Georg schlenderte durch die Taunusstraße. Alle paar Schritte blieb er stehen, um die Fassaden der Häuser mit den hohen Fenstern und die Eingangstüren zu den Höfen und Treppenhäusern zu betrachten. Die meisten Gebäude stammten aus der Gründerzeit, hier und da unterbrochen von moderneren Häusern, die nach dem Krieg eilends hochgezogen worden waren.

In dieser Straße war Georg aufgewachsen, hatte die Verfehlungen seiner Jugend erlebt und war im Torbogen der Nummer achtundzwanzig, die zwischen der Bäckerei Hefner und der Metzgerei Hock eingeklemmt war, erstmals geküsst worden. Von Sieglinde, Hefners Tochter, die zwei Jahre älter war als er, tief ausgeschnittene Pullover über ihren vollentwickelten Brüsten trug und ihre Hirschkuhaugen mit Lidschatten und Wimperntusche schminkte. "Gefällt es dir?", fragte sie mit verführerisch rauer Stimme und schob ihm ihre Zunge in den Mund. Ihre Küsse hatten seine Kindheit besiegelt: Noch vor Ende der Woche hatte er seine Ritterburg samt Vasallen-, Burgfräulein- und Pagenfiguren in eine Kiste gepackt und an den kleinen Krischan verschenkt, der an der Ecke Odenwaldstraße wohnte und nur wenig Spielzeug besaß, weil seine Eltern zu arm waren, ihm welches zu kaufen. "Du bist mein bester Freund", sagte der Junge mit glänzenden Augen, und Georg fühlte sich wie ein Held.

Sieglinde küsste ihn noch ein paarmal, erlaubte ihm sogar, seine Hände unter ihren Pullover und Büstenhalter zu schieben, was sie ihm mit einer sanften Massage dessen, was hinter seinem Hosenlatz augenblicklich den Aufstand probte, zurückgab. Aber danach war diese Affäre vorbei, weil sie an ihm das Interesse verloren hatte.

Georg hatte lange überlegt, ob er in seine alte Straße zurückkehren solle und was es ihm bringen werde, Erinnerungen an die Kindheit und Jugend aufzuwärmen. Aber er wusste nicht, ob er nochmal die Gelegenheit bekäme, in die Stadt zu kommen. Alles sprach eher dafür, dass er nur diese eine Chance hatte.

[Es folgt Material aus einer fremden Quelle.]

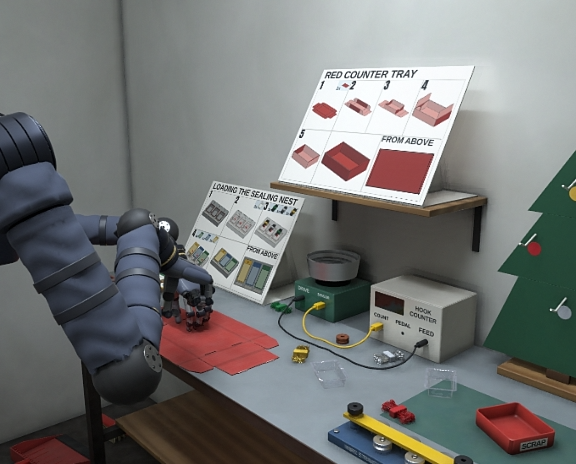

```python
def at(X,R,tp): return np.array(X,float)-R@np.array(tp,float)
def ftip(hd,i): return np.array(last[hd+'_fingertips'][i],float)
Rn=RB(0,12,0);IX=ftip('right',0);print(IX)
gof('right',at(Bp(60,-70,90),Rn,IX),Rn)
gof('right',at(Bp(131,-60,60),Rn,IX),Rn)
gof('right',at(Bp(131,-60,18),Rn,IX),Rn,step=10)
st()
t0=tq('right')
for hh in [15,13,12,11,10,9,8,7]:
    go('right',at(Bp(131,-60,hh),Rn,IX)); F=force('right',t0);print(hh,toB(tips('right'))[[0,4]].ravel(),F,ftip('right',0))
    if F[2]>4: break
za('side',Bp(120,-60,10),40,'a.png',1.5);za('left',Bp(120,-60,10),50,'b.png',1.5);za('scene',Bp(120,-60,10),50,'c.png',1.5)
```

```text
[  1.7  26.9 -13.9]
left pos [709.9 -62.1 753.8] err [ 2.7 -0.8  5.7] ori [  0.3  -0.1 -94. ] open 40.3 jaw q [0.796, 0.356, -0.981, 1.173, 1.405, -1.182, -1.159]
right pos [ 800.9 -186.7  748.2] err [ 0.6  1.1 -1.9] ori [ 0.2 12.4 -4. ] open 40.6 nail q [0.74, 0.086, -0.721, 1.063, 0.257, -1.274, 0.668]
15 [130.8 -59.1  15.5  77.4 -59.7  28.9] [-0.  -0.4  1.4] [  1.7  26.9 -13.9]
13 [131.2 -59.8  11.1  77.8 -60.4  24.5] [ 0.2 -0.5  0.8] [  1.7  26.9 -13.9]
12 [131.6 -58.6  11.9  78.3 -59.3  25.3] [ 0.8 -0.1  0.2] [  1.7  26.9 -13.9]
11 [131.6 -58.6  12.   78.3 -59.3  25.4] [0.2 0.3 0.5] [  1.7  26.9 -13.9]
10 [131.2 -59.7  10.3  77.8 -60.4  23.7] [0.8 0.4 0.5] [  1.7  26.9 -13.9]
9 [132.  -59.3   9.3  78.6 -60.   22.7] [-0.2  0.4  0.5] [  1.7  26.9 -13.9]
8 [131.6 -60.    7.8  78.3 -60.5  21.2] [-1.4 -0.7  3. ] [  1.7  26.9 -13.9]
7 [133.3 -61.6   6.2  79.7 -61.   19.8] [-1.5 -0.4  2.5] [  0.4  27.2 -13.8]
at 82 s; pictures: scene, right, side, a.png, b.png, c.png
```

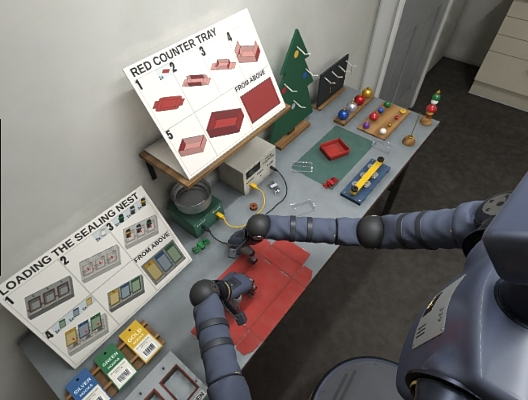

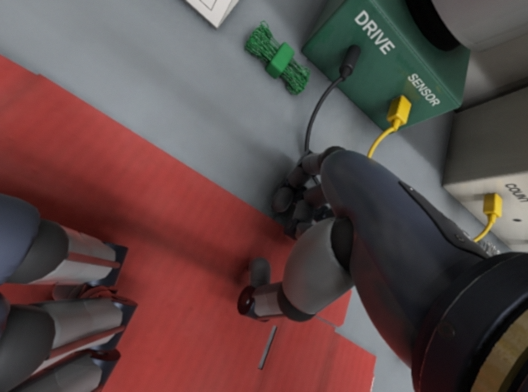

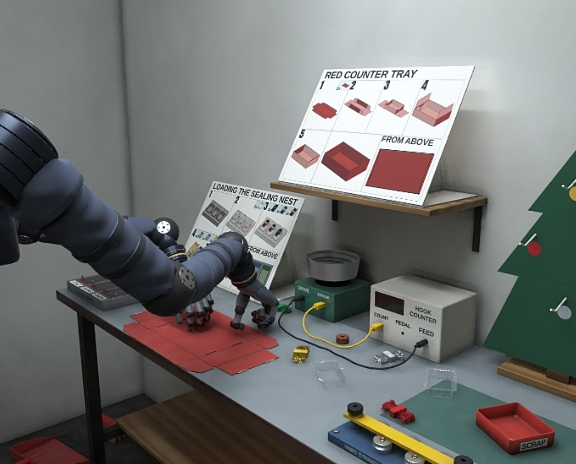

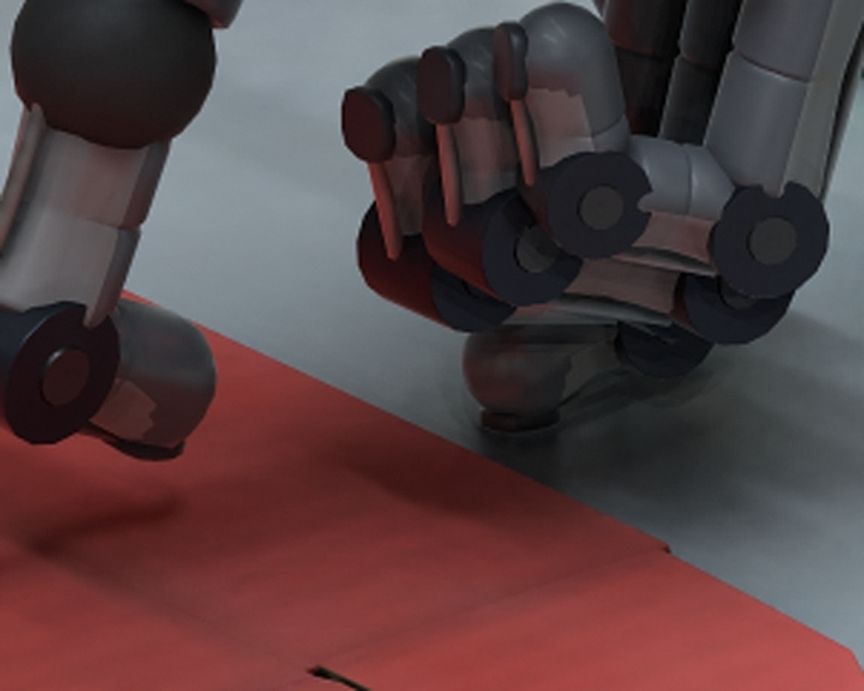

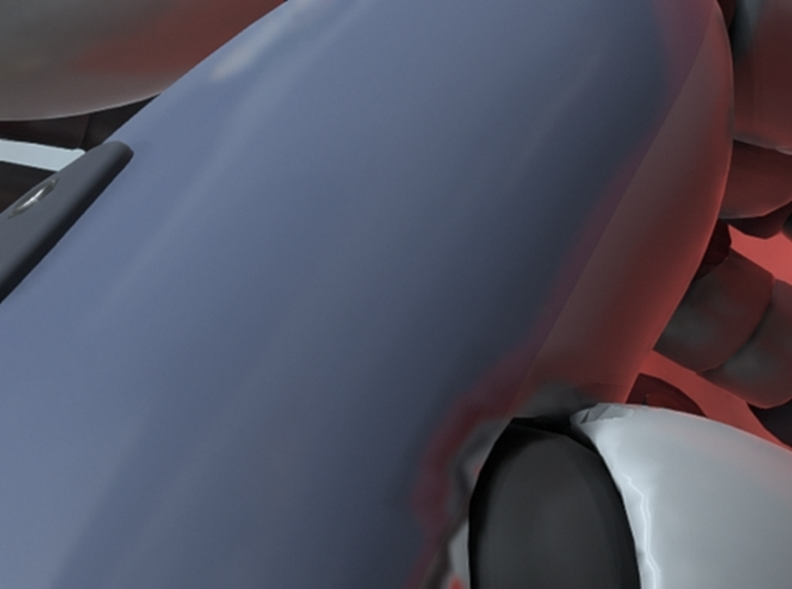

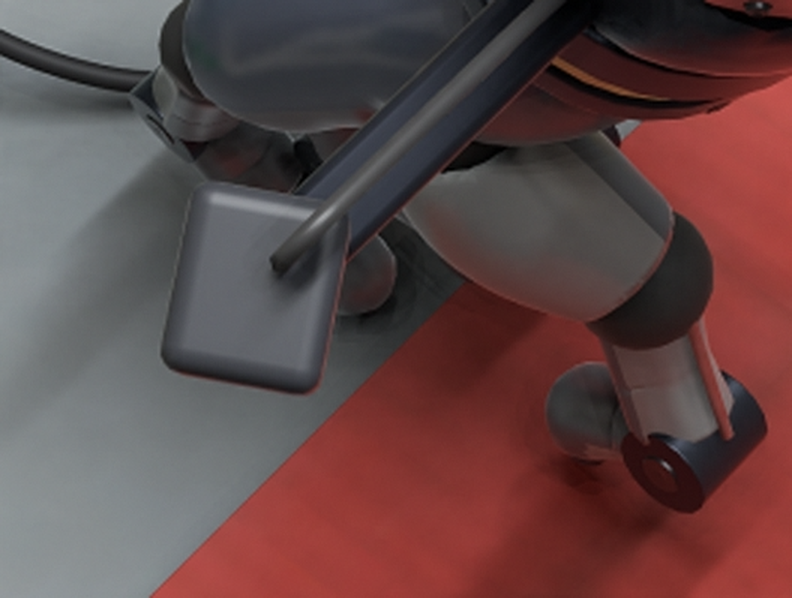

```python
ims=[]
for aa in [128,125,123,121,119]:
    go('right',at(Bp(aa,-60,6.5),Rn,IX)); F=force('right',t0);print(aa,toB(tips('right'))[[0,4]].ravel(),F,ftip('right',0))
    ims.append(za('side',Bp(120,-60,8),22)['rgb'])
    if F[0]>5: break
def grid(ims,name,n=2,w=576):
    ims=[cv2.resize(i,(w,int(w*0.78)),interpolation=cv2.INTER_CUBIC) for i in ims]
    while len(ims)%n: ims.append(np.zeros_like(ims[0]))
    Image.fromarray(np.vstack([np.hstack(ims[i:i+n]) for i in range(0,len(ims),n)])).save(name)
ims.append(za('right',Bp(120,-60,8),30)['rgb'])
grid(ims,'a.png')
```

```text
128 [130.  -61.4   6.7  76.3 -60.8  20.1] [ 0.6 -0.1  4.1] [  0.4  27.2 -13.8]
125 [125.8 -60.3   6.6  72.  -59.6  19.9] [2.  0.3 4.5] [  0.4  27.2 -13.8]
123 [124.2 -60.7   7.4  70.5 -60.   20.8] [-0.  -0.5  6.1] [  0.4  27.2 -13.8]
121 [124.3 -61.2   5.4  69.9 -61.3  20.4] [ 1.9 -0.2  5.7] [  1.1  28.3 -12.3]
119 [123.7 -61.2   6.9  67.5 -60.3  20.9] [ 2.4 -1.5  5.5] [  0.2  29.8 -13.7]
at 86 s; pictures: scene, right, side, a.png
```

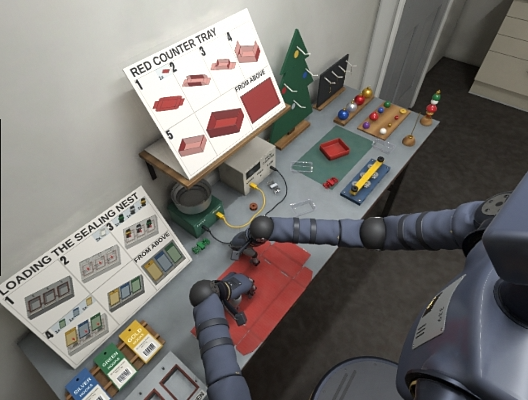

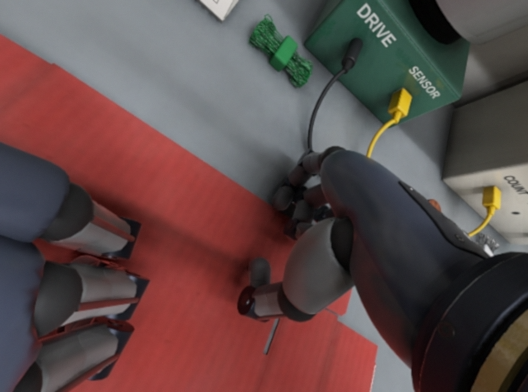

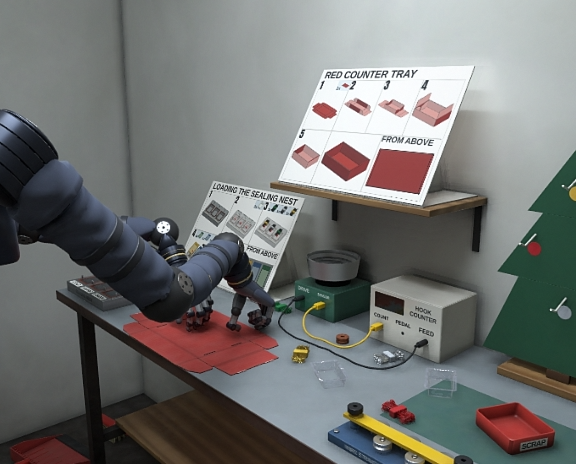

Jetzt stand er vor der Nummer fünfunddreißig, und seine Brust durchfuhr ein Stich. Wie konnte er vergessen haben, was sich hier ereignet hatte? Plötzlich stand die Szenerie wieder vor seinen Augen, wie in Zeitlupe und bis ins Detail. Jetzt erinnerte er sich wieder, dass er damals von einem Ermittler befragt worden war, behutsam und im Beisein einer Betreuerin, denn er stand unter Schock und konnte nur Bruchstücke über das Erlebte stammeln, noch das Bild eines kleinen Jungen im Kopf, den er in den Arm genommen und ihm ein bisschen Geborgenheit gegeben hatte, ehe ihn die Mitarbeiter des Jugendamtes mitnahmen.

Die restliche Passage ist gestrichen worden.